Примерно в это же самое время умер несчастный герцог де Монпансье, беспрерывно болевший после своего тюремного заключения в Марселе. Страдая чахоткой, тихо и медленно угасая, он скончался в Солт-Хилле близ Виндзора. Его похоронили в Вестминстере, где мы поклонились его гробнице, приехав на погребение Луи Филиппа.
Граф де Божоле пережил его всего лишь на несколько месяцев. Поскольку он страдал той же болезнью, что убила его брата, ему посоветовали переехать в более теплые края. Однако положение дел в Европе оставляло изгнанникам лишь два места, лишь два пристанища с умеренным климатом: Мальту и Мадейру. Граф де Божоле выбрал Мальту, ибо Мальта принадлежала Англии. Герцог Орлеанский сопровождал его туда; однако жара на Мальте была настолько удушающей, что какой-то врач посоветовал им перебраться в Николози, то есть в среднюю зону Этны. Братья написали королю Фердинанду IV, и он дал им на это разрешение, но, когда оно пришло, граф де Божоле был уже мертв.
В первых числах июня 1808 года молодой принц был с величайшими почестями похоронен в церкви святого Иоанна.
В 1829 году, во время своей поездки в Англию, герцог Орлеанский установил в Вестминстере памятник герцогу де Монпансье, а в 1843 году исполнил тот же благочестивый долг по отношению к графу де Божоле.
По странной прихоти судьбы, он и сам позднее вернулся умирать на чужбину, подобно двум своим братьям.
Семнадцатого апреля 1808 года, находясь на Мальте, у изголовья своего умирающего брата, принц Луи Филипп написал следующее письмо генералу Дюмурье (увы, страшная пословица «Verba volant, scripta manent»[10] придумана главным образом для политических деятелей):
«… Мое своеобразное положение дает определенные преимущества; которые я могу преувеличивать, но из которых, мне кажется, можно было бы извлечь пользу, а это все, чего я хочу. Я французский принц, но, тем не менее, я англичанин, и прежде всего по необходимости, ибо никто лучше меня не знает, что Англия является единственной державой, которая хочет и может защитить меня; я англичанин по своим моральным устоям, убеждениям и всем своим привычкам…

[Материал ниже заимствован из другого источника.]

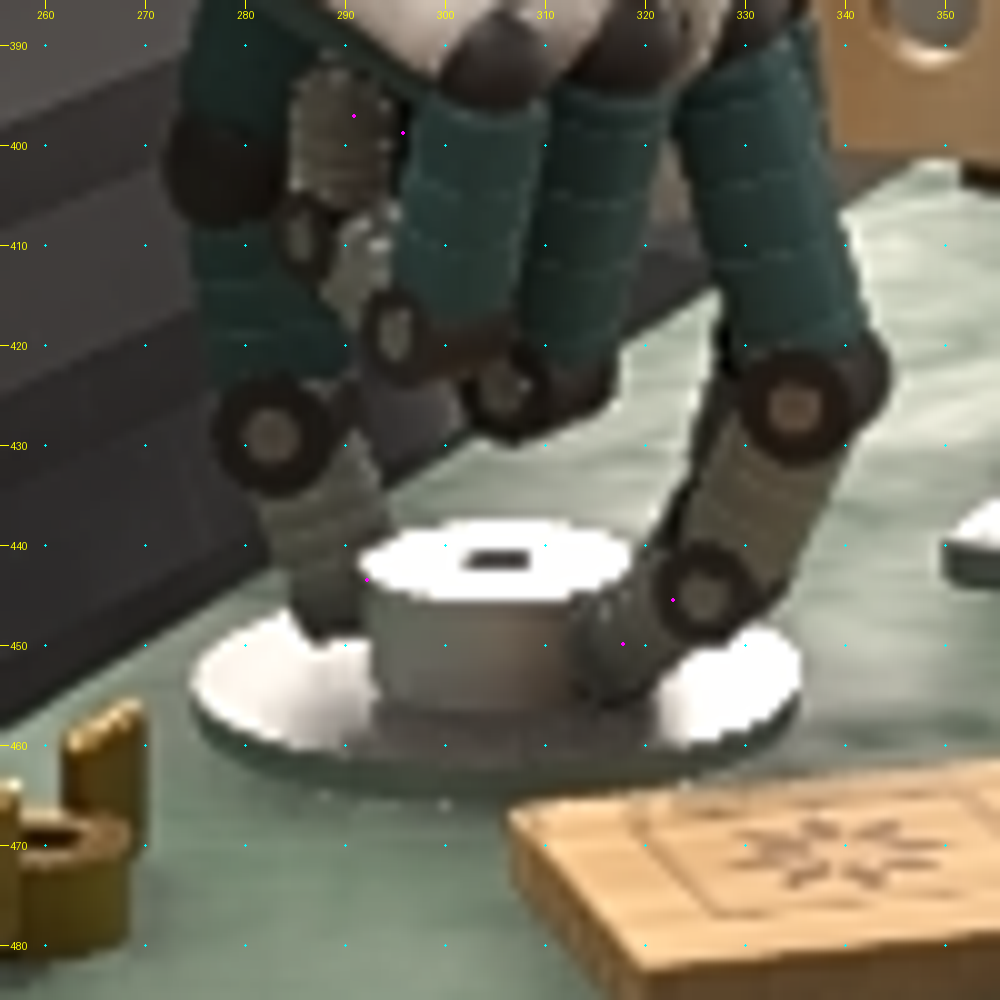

В наших разговорах с королевой мы заходим с ней намного дальше того, что я могу изложить Вам в письме, и вследствие этих разговоров она высказывает мне сожаление, что я не могу приняться за осуществление шагов, необходимость которых стала понятна ей из моих слов; однако я отвечаю ей, что мой каррикл (да благословит его Господь!) дожидается меня на дороге в Хэмптон-корт и что я должен буду снова сесть в него в июне, поскольку иначе в том же июне утрачу и свое денежное содержание, и покровительство Англии, от которых ни в коем случае не намерен отказываться.
Тем не менее, дорогой граф, Вы прекрасно понимаете, что если война, которая разгорается в Италии, даст мне какую-нибудь возможность впутаться в нее, то каррикл подождет…

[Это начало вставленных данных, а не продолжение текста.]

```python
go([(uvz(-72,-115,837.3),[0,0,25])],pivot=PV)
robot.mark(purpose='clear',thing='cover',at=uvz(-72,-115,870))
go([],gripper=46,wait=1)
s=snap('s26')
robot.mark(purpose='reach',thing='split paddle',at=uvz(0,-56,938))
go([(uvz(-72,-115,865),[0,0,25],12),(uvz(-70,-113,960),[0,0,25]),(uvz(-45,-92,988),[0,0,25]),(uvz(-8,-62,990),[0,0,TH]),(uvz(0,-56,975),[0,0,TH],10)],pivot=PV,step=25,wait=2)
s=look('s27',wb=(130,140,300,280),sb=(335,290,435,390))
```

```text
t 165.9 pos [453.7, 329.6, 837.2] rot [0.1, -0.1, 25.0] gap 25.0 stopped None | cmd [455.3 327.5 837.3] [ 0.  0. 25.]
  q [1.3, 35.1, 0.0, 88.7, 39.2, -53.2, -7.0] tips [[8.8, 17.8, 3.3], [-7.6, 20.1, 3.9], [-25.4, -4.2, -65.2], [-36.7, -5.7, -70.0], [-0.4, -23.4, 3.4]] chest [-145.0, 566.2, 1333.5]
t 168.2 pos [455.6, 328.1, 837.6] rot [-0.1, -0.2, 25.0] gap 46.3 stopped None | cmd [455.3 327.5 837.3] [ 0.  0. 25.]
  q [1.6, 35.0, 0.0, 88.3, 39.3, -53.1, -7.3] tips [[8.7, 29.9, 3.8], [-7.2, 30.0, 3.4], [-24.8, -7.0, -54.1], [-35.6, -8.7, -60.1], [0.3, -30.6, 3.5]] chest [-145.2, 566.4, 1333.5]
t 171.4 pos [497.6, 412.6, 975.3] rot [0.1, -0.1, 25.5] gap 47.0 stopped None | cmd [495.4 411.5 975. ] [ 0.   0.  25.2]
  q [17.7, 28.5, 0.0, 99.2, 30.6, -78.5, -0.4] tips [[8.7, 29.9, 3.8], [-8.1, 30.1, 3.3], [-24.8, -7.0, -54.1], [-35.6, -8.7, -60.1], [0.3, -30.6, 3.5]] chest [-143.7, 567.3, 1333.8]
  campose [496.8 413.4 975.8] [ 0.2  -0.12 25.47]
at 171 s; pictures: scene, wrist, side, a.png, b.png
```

Здесь находится английская армия, небесполезным которой можно было бы стать, будь я неаполитанцем; но, для того чтобы мое содействие оказалось полезным ей или, возможно, лишь для того чтобы она захотела его или разрешила, необходимо, чтобы английское правительство высказалось по этому поводу; необходимо, по крайней мере, чтобы оно удостоило одобрить мою кандидатуру или решительным образом дало всем знать, подхожу я им или нет.

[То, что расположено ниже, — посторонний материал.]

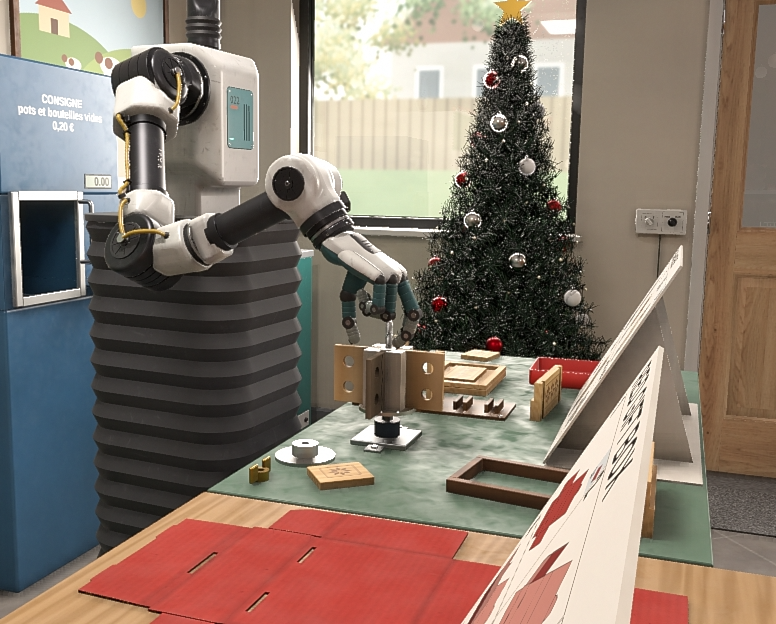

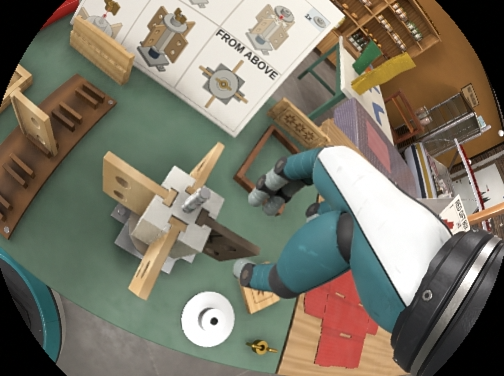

Вы доставите мне истинное удовольствие и окажете огромную услугу, если сообщите все это г-ну Каннингу, ознакомите его с положением, в котором я нахожусь, и дадите ему знать, что я могу, вероятно, быть годным им для чего-нибудь и что это самое искреннее, равно как и самое горячее из моих желаний…
Англии важно вырвать Ионические острова из рук французов; она найдет там более чем шеститысячный гарнизон, включающий две тысячи итальянцев, а также полторы тысячи албанцев и эпиротов, которые тотчас же сделаются отличнейшими солдатами в ее борьбе против французов. Они окажутся в ее распоряжении, ну а Австрия согласится на все, лишь бы французы были устранены оттуда.
Если Англия сочтет меня приемлемой фигурой для захвата этих островов, я буду очень рад этому и готов действовать. Ручаюсь Вам, что вскоре буду иметь там небольшое сплоченное войско и наделаю с ним немало шуму. Если же Англия не пожелает принять меня во внимание, я буду крайне огорчен этим и попытаю счастье в другом месте; однако я действительно считаю, что это может произойти; обдумайте все это в своей умной голове, и я уверен, что Ваши дружеские чувства ко мне заставят Вас сделать все, что будет возможно».